300 ml whipping cream
20 g caster sugar
1 whole egg
2 egg yolks (reserve whites for meringue)
5 ml vanilla essence
20 ml fresh lemon juice
2 egg whites (approximately 60 g)
120 g caster sugar
250 g fresh or frozen raspberries
40 g caster sugar
10 ml vino cotto
½ lemon, finely grated zest
2 tbsp cornflour
2 tbsp water, cold
- Place cream, sugar, eggs and vanilla into a large bowl. Whisk well until sugar is dissolved.
- Continue whisking while adding the lemon juice.
- Strain custard through a fine sieve into a jug.

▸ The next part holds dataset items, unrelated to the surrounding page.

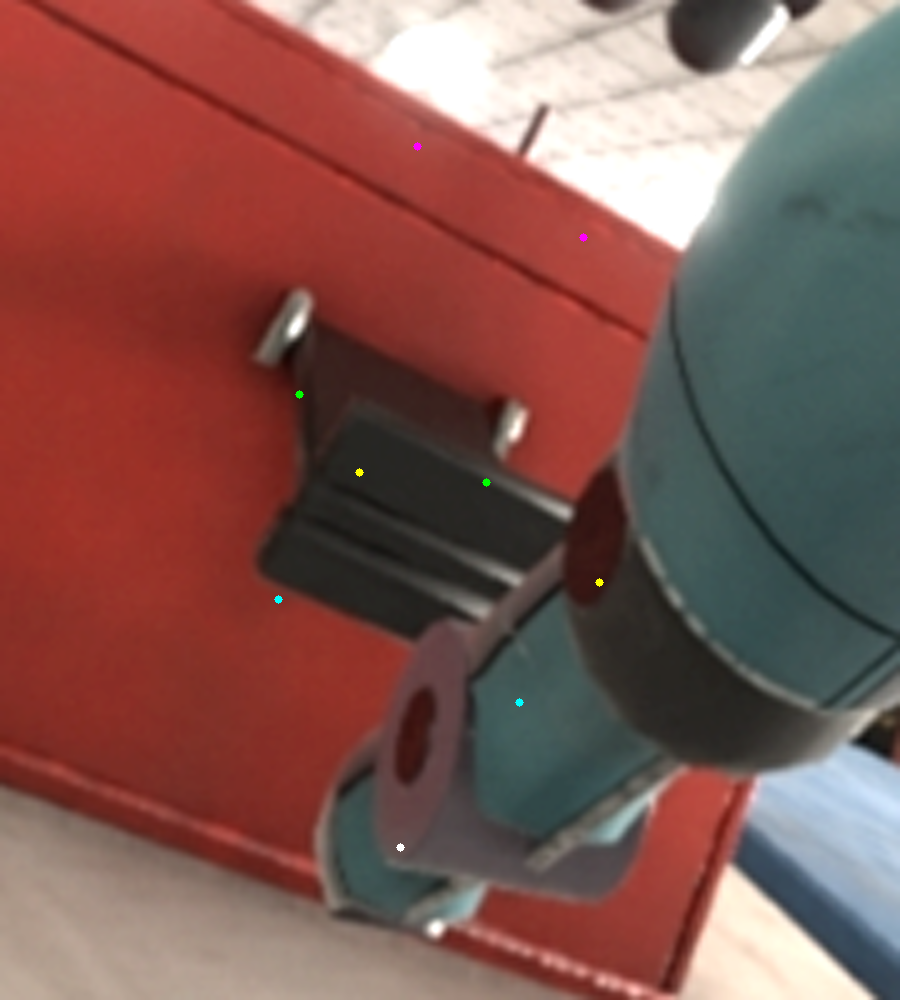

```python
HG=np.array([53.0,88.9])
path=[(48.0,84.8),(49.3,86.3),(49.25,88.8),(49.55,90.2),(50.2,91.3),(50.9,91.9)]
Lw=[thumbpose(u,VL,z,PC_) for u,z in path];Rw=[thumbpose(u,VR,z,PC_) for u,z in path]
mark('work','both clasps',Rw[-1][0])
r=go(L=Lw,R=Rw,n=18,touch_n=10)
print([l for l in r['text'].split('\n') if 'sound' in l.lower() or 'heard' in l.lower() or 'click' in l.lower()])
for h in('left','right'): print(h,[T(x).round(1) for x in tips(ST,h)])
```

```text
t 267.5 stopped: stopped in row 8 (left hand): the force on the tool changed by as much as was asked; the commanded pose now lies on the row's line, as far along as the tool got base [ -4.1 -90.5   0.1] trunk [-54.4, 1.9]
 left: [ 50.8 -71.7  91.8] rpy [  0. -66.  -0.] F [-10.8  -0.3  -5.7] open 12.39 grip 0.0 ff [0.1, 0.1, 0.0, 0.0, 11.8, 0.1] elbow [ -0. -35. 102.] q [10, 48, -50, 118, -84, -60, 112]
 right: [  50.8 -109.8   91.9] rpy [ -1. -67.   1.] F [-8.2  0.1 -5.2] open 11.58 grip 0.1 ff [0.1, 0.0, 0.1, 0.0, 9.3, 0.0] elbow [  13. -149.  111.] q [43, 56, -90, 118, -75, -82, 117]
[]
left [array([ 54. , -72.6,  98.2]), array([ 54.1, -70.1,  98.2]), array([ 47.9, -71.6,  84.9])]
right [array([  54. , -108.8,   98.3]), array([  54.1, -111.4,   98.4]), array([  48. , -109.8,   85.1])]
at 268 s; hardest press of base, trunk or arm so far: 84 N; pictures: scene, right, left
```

- Divide the custard evenly between 6 oven safe glass dishes or ramekins. Place into a perforated steam container and cover tightly with foil.
- Place into the steam oven and Steam at 85°C for 25 minutes until just set.
- Place raspberries, sugar, vino cotto and zest into a saucepan and cook on medium heat, induction setting 6, for 5–10 minutes until sugar has dissolved and liquid just comes to the boil.
- Dissolve the cornflour in cold water and add to the compote, stirring constantly.
- Continue to cook for 5–10 minutes, until compote is thick and has a glossy shine. If the compote is too thick, adjust with more water. Allow to cool.
- In a clean bowl, whisk together the egg whites and sugar until well combined.
- Transfer mixture into a small vacuum sealing bag and Vacuum on setting 2 and Seal on setting 3.
- Place into a perforated steam container and Steam at 65°C for 20 minutes.
- Cut the bag open and transfer contents to the bowl of a freestanding mixer with whisk attachment. Whisk on high speed for approximately 10 minutes until thick, glossy peaks form.
- Divide the compote between the 6 custard dishes and gently spread flat with the back of a spoon.
- Spoon the meringue on top of the compote and create some small flicks in the meringue with the spoon.
- Using a blow torch, heat the top of the meringue until lightly toasted.